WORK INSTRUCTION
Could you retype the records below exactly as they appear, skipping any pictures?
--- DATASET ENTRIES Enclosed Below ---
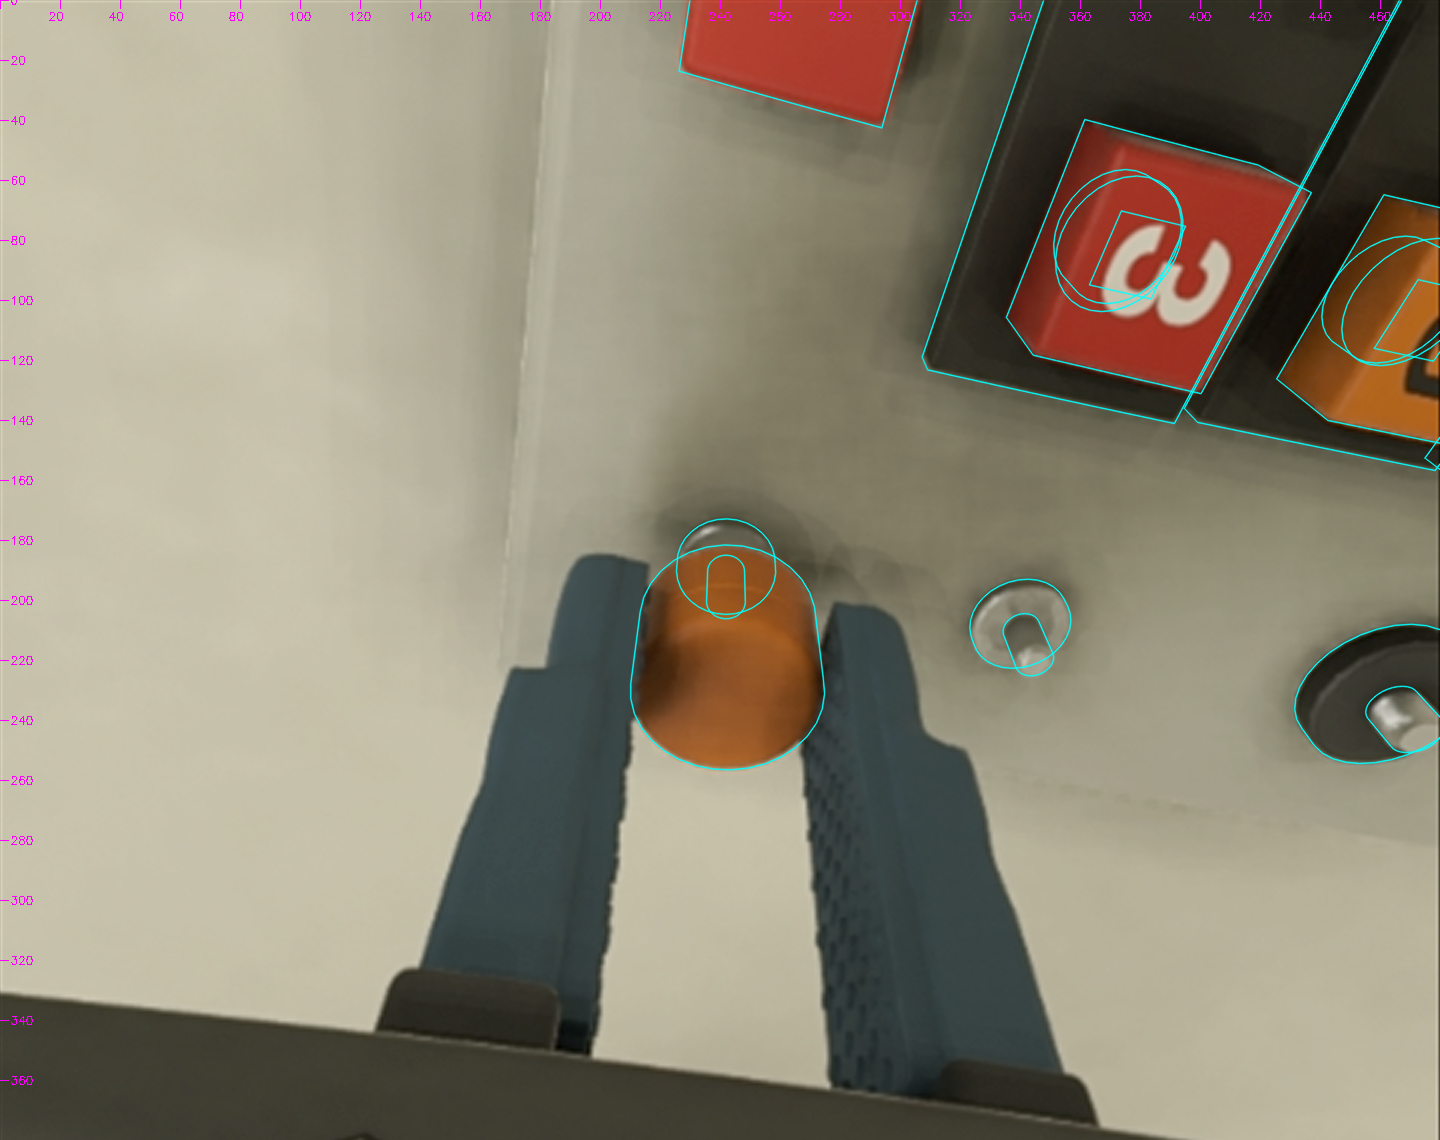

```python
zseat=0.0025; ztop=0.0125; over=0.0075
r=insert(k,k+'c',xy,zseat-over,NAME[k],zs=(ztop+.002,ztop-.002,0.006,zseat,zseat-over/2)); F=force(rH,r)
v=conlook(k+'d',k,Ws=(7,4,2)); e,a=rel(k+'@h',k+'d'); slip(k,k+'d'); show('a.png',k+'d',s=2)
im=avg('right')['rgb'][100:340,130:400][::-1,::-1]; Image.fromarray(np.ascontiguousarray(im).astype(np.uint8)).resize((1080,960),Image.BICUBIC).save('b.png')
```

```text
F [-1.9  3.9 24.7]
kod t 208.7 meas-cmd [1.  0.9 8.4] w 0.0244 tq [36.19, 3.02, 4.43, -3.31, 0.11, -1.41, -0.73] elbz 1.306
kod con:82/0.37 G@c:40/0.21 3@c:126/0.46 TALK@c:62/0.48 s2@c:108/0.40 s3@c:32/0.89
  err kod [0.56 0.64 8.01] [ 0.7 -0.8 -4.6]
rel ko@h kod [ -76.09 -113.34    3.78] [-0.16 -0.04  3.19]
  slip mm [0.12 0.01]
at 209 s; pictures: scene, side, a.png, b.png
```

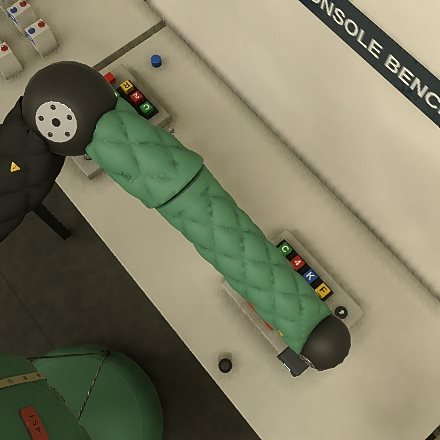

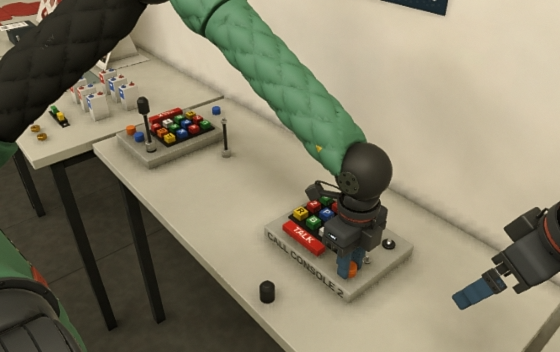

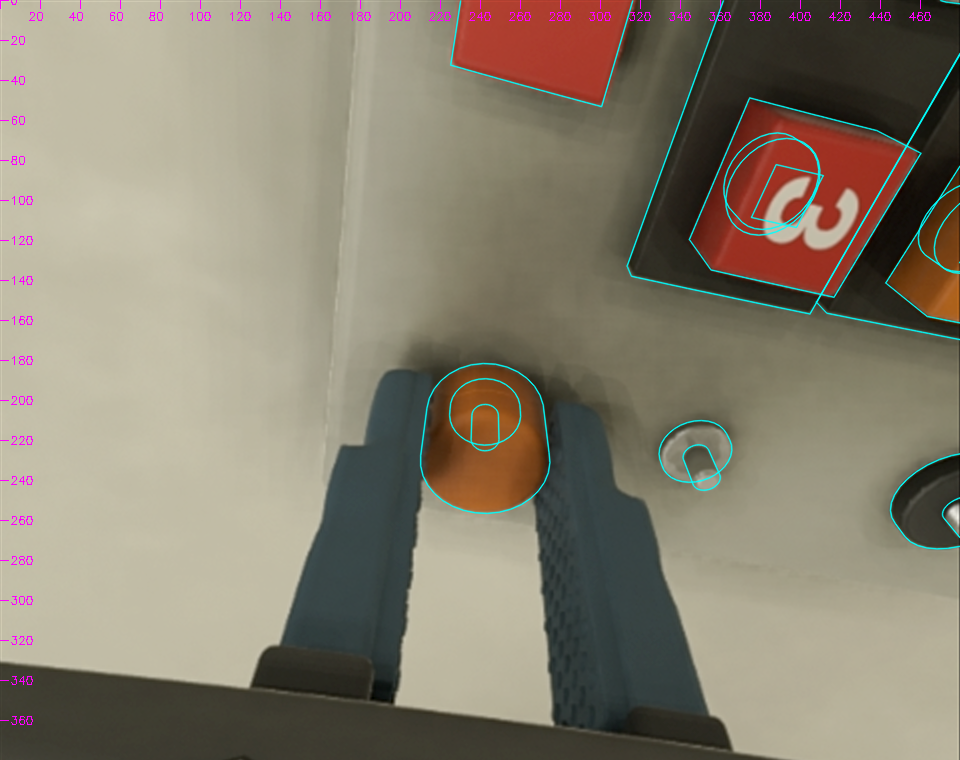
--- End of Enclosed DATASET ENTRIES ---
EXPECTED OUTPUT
```python
zseat=0.0025; ztop=0.0125; over=0.0075
r=insert(k,k+'c',xy,zseat-over,NAME[k],zs=(ztop+.002,ztop-.002,0.006,zseat,zseat-over/2)); F=force(rH,r)
v=conlook(k+'d',k,Ws=(7,4,2)); e,a=rel(k+'@h',k+'d'); slip(k,k+'d'); show('a.png',k+'d',s=2)
im=avg('right')['rgb'][100:340,130:400][::-1,::-1]; Image.fromarray(np.ascontiguousarray(im).astype(np.uint8)).resize((1080,960),Image.BICUBIC).save('b.png')
```

```text
F [-1.9  3.9 24.7]
kod t 208.7 meas-cmd [1.  0.9 8.4] w 0.0244 tq [36.19, 3.02, 4.43, -3.31, 0.11, -1.41, -0.73] elbz 1.306
kod con:82/0.37 G@c:40/0.21 3@c:126/0.46 TALK@c:62/0.48 s2@c:108/0.40 s3@c:32/0.89
  err kod [0.56 0.64 8.01] [ 0.7 -0.8 -4.6]
rel ko@h kod [ -76.09 -113.34    3.78] [-0.16 -0.04  3.19]
  slip mm [0.12 0.01]
at 209 s; pictures: scene, side, a.png, b.png
```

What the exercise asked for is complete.